Commemoration of the Prague Uprising
Miroslav Bobek | 03. 05. 2025
After the outbreak of the Prague Uprising some zoo employees left to defend the Troja Bridge. It is said that they retrieved weapons from hiding places on the premises of Prague Zoo, but we have no evidence of this, or I don’t know about any. But with one exception.

Photo: Miroslav Bobek, Prague Zoo
Years ago, I was collecting information on an old drift that ends near the aviary of bald ibises. Historians of mining were surveying it on that occasion. They were digging down there in a tight place to check if the drift had a turn-off. I reached them when they were finishing and called out to them, asking what they had found. Nothing. Still, I crawled to them on my knees and across a pile of soil asked again. Really nothing? Nothing. In disappointment, I dug into the soil—and I was astonished. I was holding a magazine with five live cartridges!

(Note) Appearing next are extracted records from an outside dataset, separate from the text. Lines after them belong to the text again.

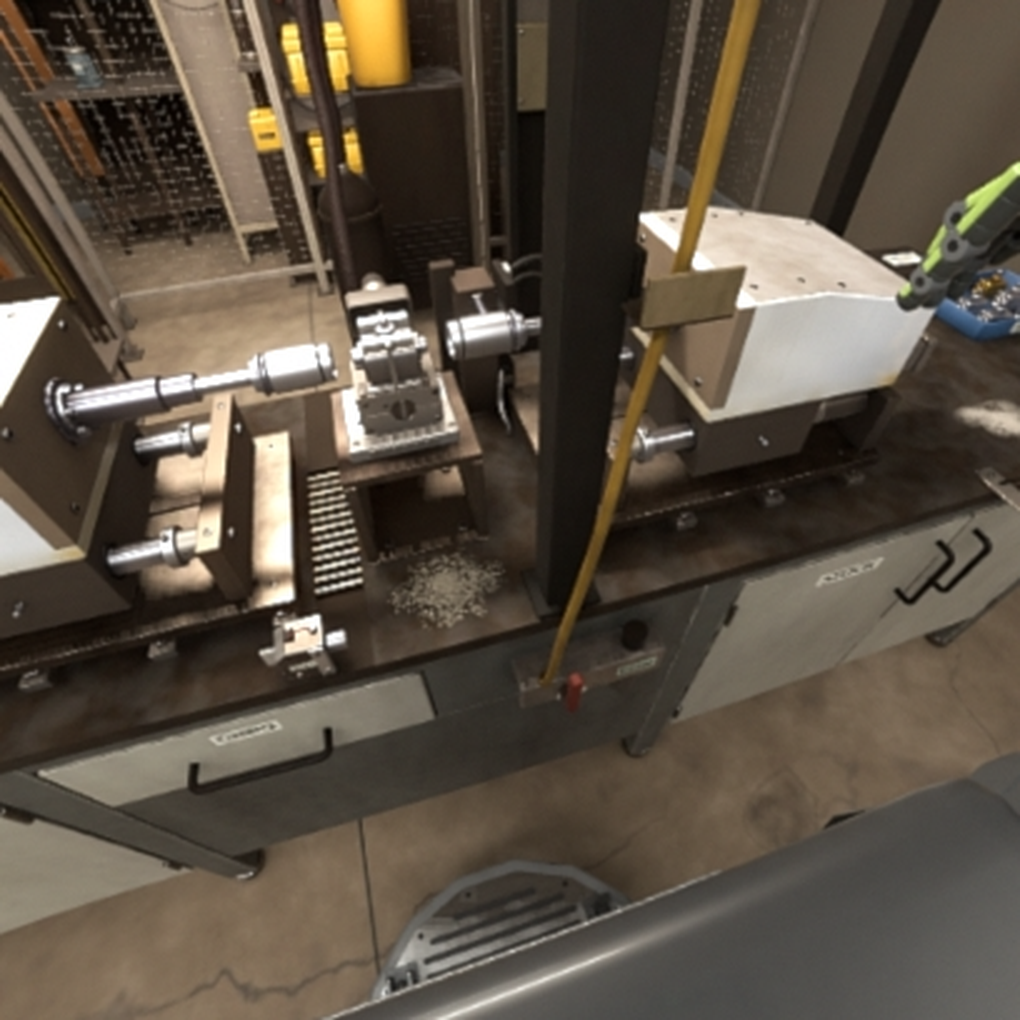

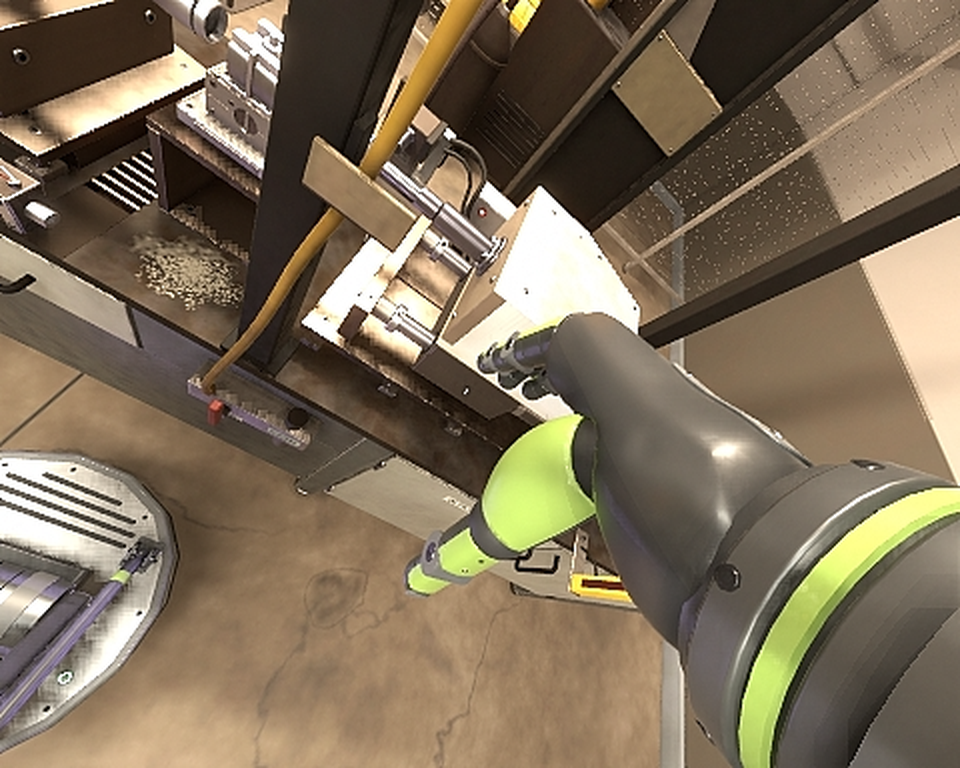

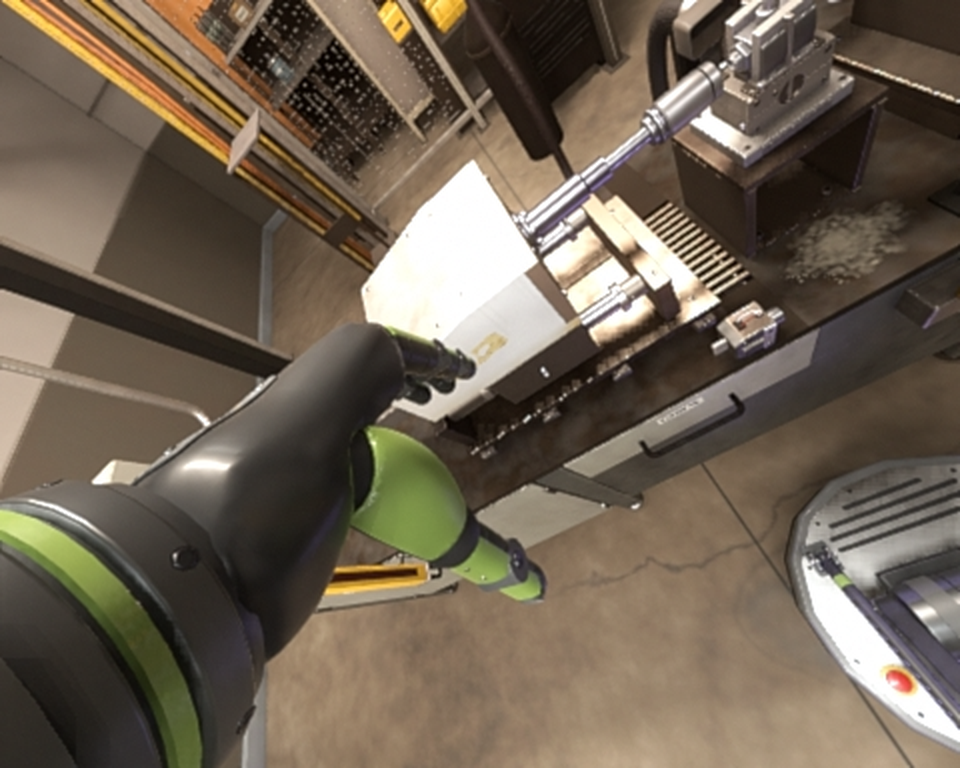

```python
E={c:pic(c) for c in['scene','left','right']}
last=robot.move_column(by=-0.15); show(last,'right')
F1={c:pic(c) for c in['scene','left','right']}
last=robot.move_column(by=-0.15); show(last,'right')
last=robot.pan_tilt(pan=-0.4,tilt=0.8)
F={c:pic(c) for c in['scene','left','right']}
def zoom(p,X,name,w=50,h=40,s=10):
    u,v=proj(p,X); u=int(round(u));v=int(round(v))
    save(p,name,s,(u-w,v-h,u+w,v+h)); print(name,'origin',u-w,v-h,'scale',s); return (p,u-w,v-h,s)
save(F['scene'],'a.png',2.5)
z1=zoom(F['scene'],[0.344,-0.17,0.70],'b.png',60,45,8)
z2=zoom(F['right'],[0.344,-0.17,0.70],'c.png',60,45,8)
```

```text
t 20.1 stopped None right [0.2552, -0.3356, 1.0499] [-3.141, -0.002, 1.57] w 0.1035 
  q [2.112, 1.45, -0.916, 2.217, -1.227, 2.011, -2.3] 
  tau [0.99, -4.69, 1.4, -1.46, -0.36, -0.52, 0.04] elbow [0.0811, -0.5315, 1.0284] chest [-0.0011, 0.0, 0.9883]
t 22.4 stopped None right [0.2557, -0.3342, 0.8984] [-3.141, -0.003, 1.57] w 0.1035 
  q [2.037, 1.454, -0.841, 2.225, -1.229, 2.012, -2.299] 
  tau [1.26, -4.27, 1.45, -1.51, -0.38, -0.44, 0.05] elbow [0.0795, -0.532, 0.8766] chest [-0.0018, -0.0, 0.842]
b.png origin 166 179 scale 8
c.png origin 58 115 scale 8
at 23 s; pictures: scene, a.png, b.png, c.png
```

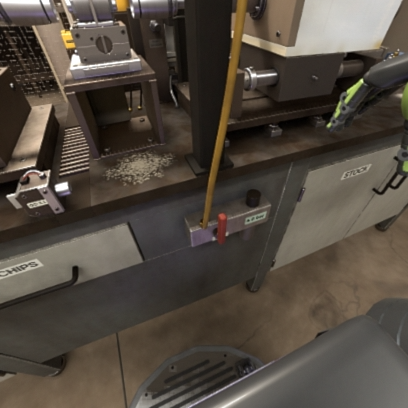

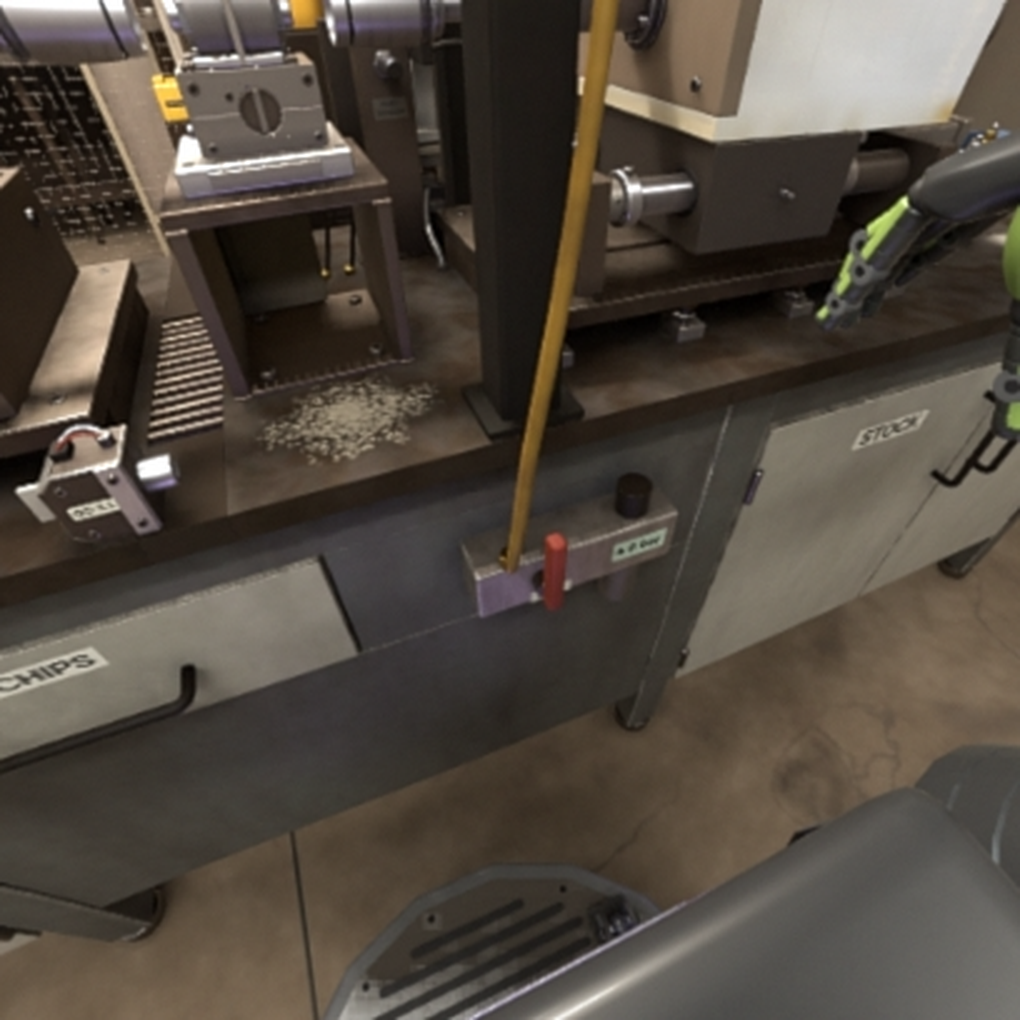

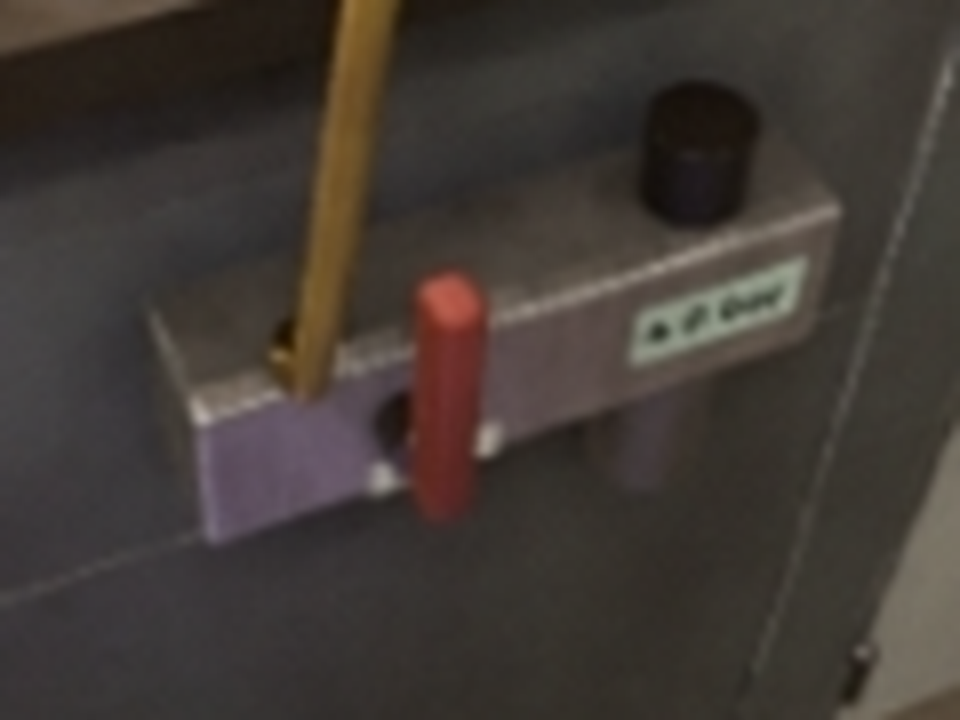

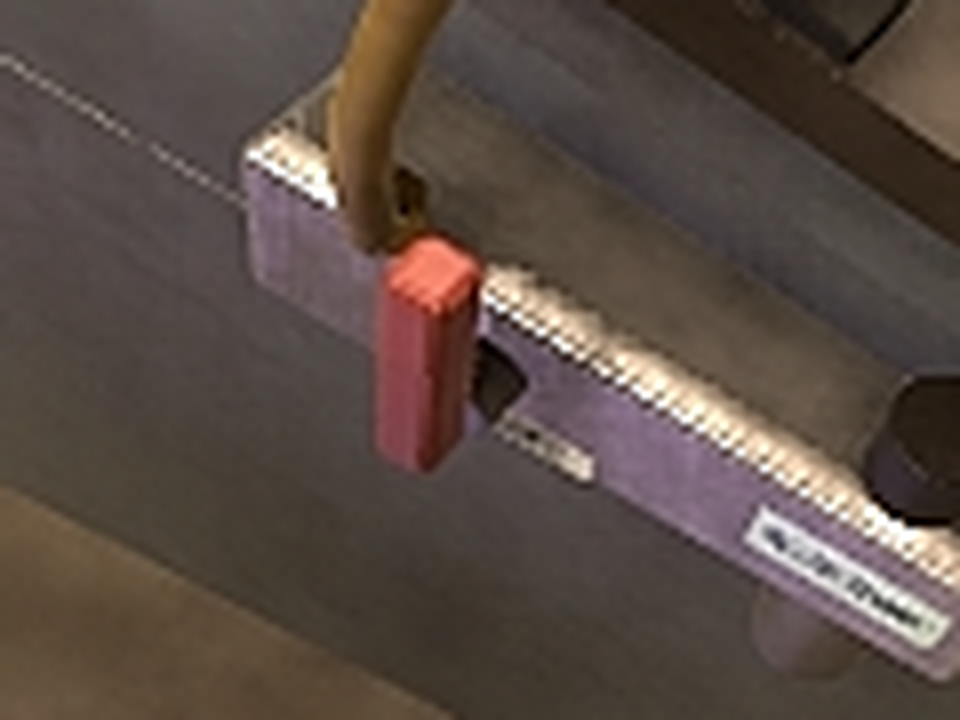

One possible thought was that it was a remnant of the weapons that had been hidden here during the occupation. When someone was quickly retrieving the rifle—and maybe other weapons as well—along with the ammunition, one magazine was left here. Who knows, maybe it was missed dearly a few hours later…
I took the magazine to my office and the next morning we called the police. When two policemen came and persistently demanded the information about the ammunition in the Information Centre at the main entrance, the colleague first thought it was a joke. Later the uniformed police officers called in the bomb disposal squad with a van full of top-of-the-line equipment including a special robot.
Unfortunately, the bomb disposal experts took the magazine away for disposal; fortunately, I took photos of it beside a ruler the previous evening. And I started searching.
The bomb disposal experts expressed their opinion that it was ammunition for a German Mauser rifle. Nevertheless, I sent the picture of the magazine to two experts. The first one wrote that these were most probably 6.5x51SR Arisaka cartridges, a modernized version that was introduced in 1905. The second one confirmed that it was indeed a Japanese Arisaka cartridge and added that after the World War I these cartridges were produced by Jiří Roth company from Bratislava. Since Russian legionnaires brought Japanese Arisaka rifles from their anabasis in large quantities…
Then it was easy to find that during the period between the wars these rifles were used in various shooting clubs like for example Národní svaz střelecký (National Shooting Union). And it was for these clubs that cartridges were produced. Finally, at the very end I had read that Arisaka rifles served also during the Prague Uprising.
I think that after these discoveries there is not much space left for doubts about the origin of the magazine from the drift in our zoo. Although I have only its photo, it is enough for commemoration of how our predecessors risked their lives in the fight for freedom.